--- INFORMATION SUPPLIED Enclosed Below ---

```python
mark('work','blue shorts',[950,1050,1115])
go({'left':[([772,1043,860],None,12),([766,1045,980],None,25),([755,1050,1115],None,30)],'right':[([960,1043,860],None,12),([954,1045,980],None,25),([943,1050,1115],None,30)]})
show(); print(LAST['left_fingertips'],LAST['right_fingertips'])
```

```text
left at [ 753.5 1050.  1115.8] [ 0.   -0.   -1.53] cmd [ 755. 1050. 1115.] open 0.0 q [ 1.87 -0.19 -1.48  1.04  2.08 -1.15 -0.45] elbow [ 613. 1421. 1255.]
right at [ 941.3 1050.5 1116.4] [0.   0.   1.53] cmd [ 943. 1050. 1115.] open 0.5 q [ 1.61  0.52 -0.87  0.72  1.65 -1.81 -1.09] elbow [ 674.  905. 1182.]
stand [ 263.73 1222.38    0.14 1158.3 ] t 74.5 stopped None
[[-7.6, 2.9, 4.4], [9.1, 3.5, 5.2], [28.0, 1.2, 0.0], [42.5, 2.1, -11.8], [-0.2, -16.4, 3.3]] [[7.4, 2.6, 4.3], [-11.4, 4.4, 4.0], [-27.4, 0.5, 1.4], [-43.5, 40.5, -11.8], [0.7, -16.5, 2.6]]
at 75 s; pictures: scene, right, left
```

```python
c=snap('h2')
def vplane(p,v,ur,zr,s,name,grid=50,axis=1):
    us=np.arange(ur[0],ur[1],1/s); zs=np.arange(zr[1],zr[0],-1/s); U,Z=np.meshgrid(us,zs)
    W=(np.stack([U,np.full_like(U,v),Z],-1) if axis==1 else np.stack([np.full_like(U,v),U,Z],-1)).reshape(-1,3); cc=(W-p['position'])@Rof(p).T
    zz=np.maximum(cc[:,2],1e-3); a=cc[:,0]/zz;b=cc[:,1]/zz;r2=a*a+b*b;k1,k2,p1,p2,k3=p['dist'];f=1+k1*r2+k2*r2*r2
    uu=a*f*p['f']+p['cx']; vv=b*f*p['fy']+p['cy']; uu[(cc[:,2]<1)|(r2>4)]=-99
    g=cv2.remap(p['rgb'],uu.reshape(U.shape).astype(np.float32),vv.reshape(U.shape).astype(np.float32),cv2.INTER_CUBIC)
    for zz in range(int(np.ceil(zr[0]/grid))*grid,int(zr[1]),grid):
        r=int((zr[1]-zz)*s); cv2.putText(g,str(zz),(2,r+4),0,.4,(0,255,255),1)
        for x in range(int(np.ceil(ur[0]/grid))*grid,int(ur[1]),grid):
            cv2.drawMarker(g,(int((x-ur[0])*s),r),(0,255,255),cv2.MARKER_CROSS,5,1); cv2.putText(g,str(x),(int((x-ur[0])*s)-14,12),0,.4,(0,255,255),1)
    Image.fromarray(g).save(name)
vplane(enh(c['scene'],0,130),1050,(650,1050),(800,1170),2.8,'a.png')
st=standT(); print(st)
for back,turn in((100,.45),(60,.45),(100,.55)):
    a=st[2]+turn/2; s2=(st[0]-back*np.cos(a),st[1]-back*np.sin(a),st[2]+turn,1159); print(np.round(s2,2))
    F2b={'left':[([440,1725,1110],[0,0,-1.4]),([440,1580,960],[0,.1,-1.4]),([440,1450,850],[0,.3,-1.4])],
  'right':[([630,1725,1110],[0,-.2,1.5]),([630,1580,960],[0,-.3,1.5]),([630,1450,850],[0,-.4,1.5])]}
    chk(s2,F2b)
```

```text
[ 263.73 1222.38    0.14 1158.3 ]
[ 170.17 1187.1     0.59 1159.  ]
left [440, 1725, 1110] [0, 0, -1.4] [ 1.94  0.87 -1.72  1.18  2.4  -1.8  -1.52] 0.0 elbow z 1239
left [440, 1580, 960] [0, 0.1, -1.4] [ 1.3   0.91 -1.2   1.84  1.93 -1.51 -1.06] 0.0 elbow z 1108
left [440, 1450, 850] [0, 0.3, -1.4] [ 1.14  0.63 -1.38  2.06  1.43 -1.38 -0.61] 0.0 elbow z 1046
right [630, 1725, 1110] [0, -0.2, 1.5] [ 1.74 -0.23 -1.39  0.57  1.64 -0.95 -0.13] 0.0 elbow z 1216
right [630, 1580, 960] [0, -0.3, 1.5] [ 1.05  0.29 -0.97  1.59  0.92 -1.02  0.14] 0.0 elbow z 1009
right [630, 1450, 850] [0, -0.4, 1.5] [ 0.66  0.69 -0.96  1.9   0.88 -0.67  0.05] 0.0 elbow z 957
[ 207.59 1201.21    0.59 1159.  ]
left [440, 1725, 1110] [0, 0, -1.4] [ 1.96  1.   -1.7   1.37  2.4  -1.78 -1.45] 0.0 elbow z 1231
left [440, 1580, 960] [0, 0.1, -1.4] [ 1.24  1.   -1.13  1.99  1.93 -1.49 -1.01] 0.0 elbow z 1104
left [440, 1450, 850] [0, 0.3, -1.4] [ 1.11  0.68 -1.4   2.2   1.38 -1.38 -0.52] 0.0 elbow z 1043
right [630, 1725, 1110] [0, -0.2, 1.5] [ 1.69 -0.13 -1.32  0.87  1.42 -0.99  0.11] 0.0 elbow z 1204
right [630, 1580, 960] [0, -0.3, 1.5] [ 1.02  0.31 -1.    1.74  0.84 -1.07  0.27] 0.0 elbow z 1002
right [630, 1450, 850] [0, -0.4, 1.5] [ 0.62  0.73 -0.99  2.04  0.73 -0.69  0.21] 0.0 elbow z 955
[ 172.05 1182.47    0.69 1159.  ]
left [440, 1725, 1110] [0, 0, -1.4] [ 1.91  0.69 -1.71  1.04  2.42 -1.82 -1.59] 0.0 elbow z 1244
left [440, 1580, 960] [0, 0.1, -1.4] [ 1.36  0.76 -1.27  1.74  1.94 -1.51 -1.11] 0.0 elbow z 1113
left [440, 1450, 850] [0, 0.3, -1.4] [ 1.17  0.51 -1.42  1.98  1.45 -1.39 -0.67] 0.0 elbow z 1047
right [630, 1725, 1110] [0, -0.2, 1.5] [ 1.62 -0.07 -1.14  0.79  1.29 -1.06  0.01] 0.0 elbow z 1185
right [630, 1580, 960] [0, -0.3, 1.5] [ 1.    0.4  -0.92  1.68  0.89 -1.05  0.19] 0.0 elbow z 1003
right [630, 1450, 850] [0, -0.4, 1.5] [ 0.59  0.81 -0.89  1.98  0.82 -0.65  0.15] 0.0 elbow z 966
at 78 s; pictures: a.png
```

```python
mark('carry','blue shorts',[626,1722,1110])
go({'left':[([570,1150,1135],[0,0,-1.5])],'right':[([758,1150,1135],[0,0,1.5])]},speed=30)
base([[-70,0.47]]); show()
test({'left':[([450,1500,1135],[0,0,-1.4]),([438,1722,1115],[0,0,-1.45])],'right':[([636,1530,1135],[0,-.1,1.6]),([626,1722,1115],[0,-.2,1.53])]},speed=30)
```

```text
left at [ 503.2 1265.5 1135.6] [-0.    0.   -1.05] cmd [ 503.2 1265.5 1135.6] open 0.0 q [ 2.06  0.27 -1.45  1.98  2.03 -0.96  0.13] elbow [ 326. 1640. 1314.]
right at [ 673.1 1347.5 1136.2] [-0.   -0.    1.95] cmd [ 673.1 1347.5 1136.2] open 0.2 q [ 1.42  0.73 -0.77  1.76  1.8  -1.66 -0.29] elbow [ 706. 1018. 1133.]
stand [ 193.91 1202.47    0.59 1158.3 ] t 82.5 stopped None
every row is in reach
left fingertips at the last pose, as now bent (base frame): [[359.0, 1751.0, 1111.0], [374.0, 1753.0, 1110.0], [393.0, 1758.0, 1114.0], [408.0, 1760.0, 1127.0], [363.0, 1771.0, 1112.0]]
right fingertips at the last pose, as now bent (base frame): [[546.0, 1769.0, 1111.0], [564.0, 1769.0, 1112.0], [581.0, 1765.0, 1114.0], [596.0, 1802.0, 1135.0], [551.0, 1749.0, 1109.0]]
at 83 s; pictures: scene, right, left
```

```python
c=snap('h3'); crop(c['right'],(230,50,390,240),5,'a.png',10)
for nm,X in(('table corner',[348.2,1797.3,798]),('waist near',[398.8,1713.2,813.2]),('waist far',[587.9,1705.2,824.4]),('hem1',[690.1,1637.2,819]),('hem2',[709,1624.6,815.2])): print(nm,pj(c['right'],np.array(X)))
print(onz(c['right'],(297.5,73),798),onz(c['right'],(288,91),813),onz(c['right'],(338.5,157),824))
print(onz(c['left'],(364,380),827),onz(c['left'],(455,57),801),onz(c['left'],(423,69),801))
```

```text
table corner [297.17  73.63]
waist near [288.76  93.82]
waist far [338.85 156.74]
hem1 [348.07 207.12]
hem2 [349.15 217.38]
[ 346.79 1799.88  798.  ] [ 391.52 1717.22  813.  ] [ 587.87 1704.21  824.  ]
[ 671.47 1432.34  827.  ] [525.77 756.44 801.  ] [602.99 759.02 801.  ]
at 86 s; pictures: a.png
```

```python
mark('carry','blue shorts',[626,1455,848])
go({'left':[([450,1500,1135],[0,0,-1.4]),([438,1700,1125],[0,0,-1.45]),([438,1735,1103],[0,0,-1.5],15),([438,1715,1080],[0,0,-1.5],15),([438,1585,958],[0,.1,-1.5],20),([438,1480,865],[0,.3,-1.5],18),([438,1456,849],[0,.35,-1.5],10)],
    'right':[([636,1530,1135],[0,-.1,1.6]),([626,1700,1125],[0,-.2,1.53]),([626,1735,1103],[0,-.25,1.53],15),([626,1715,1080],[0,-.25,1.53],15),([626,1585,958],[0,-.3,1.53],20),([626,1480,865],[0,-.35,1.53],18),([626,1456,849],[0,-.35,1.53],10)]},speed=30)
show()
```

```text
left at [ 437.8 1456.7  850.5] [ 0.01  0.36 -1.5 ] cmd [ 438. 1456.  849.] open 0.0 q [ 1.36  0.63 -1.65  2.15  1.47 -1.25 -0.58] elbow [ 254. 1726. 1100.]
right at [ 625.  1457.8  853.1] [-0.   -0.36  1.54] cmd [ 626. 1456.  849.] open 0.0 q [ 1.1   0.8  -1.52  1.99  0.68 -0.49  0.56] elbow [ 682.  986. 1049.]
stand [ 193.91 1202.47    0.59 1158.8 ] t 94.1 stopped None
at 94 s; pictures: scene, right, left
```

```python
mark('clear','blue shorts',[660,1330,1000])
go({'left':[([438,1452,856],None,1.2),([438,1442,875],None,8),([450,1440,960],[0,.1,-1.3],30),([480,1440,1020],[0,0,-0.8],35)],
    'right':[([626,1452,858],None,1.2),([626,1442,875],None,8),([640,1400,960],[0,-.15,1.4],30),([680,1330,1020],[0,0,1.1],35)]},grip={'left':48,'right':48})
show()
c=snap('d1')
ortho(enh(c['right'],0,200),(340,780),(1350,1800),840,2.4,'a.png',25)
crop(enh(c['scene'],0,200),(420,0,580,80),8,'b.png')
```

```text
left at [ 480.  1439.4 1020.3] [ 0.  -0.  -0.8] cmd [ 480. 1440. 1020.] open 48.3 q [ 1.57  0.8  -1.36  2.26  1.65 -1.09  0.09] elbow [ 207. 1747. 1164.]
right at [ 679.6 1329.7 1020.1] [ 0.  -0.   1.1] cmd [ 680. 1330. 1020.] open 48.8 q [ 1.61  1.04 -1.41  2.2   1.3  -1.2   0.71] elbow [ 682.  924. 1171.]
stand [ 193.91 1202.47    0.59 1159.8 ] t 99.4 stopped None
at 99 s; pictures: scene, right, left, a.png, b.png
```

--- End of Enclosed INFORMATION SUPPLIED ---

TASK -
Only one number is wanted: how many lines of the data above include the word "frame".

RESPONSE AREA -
2